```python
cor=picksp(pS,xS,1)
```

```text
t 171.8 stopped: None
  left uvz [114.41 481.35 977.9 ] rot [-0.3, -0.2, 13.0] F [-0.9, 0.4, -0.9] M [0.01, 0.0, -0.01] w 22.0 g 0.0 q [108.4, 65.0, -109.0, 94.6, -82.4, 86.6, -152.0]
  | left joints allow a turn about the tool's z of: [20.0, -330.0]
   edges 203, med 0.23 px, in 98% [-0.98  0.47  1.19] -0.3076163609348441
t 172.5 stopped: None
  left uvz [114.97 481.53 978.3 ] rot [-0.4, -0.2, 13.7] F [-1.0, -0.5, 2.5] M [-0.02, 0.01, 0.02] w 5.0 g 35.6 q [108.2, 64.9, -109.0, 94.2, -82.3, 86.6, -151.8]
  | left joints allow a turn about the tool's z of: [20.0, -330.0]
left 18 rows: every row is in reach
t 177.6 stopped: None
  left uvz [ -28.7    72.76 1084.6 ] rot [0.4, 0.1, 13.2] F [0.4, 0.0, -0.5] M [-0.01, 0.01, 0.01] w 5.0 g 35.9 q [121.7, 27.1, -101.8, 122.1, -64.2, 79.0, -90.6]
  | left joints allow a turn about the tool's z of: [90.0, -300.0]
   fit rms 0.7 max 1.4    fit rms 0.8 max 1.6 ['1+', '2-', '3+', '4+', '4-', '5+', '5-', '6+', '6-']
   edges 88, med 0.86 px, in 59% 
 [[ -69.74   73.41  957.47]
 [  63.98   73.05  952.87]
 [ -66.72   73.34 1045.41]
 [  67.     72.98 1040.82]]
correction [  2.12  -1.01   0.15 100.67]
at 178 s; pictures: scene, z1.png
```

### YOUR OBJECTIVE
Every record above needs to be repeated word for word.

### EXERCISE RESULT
```python
cor=picksp(pS,xS,1)
```

```text
t 171.8 stopped: None
  left uvz [114.41 481.35 977.9 ] rot [-0.3, -0.2, 13.0] F [-0.9, 0.4, -0.9] M [0.01, 0.0, -0.01] w 22.0 g 0.0 q [108.4, 65.0, -109.0, 94.6, -82.4, 86.6, -152.0]
  | left joints allow a turn about the tool's z of: [20.0, -330.0]
   edges 203, med 0.23 px, in 98% [-0.98  0.47  1.19] -0.3076163609348441
t 172.5 stopped: None
  left uvz [114.97 481.53 978.3 ] rot [-0.4, -0.2, 13.7] F [-1.0, -0.5, 2.5] M [-0.02, 0.01, 0.02] w 5.0 g 35.6 q [108.2, 64.9, -109.0, 94.2, -82.3, 86.6, -151.8]
  | left joints allow a turn about the tool's z of: [20.0, -330.0]
left 18 rows: every row is in reach
t 177.6 stopped: None
  left uvz [ -28.7    72.76 1084.6 ] rot [0.4, 0.1, 13.2] F [0.4, 0.0, -0.5] M [-0.01, 0.01, 0.01] w 5.0 g 35.9 q [121.7, 27.1, -101.8, 122.1, -64.2, 79.0, -90.6]
  | left joints allow a turn about the tool's z of: [90.0, -300.0]
   fit rms 0.7 max 1.4    fit rms 0.8 max 1.6 ['1+', '2-', '3+', '4+', '4-', '5+', '5-', '6+', '6-']
   edges 88, med 0.86 px, in 59% 
 [[ -69.74   73.41  957.47]
 [  63.98   73.05  952.87]
 [ -66.72   73.34 1045.41]
 [  67.     72.98 1040.82]]
correction [  2.12  -1.01   0.15 100.67]
at 178 s; pictures: scene, z1.png
```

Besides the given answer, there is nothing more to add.